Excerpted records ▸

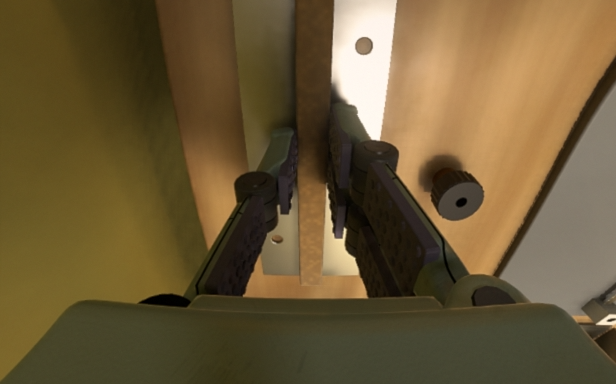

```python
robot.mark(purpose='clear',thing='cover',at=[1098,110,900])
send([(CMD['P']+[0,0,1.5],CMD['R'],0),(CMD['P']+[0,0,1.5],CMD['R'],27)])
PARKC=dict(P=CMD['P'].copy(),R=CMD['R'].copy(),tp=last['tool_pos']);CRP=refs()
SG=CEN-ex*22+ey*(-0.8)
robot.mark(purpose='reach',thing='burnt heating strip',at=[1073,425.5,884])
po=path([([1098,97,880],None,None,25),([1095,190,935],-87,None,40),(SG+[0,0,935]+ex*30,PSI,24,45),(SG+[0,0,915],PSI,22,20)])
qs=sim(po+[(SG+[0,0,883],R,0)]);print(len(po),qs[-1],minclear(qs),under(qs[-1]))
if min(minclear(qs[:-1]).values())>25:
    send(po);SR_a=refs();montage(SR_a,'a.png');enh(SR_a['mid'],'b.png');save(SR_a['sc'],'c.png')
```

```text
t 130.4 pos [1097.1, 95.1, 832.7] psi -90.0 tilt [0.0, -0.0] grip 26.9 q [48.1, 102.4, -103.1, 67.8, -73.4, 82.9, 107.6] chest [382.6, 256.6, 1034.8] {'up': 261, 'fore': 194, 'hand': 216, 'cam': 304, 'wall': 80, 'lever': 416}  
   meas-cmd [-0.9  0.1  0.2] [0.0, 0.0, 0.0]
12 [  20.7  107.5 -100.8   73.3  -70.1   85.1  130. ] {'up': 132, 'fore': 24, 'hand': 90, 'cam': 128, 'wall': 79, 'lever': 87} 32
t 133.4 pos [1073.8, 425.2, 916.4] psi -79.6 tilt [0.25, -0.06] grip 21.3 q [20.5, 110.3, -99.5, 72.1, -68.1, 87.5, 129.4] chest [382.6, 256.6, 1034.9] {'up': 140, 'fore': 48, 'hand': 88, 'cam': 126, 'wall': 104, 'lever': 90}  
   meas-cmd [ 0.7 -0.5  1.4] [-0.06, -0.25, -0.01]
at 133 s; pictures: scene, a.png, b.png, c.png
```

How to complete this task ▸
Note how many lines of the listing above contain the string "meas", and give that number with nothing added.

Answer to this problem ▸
2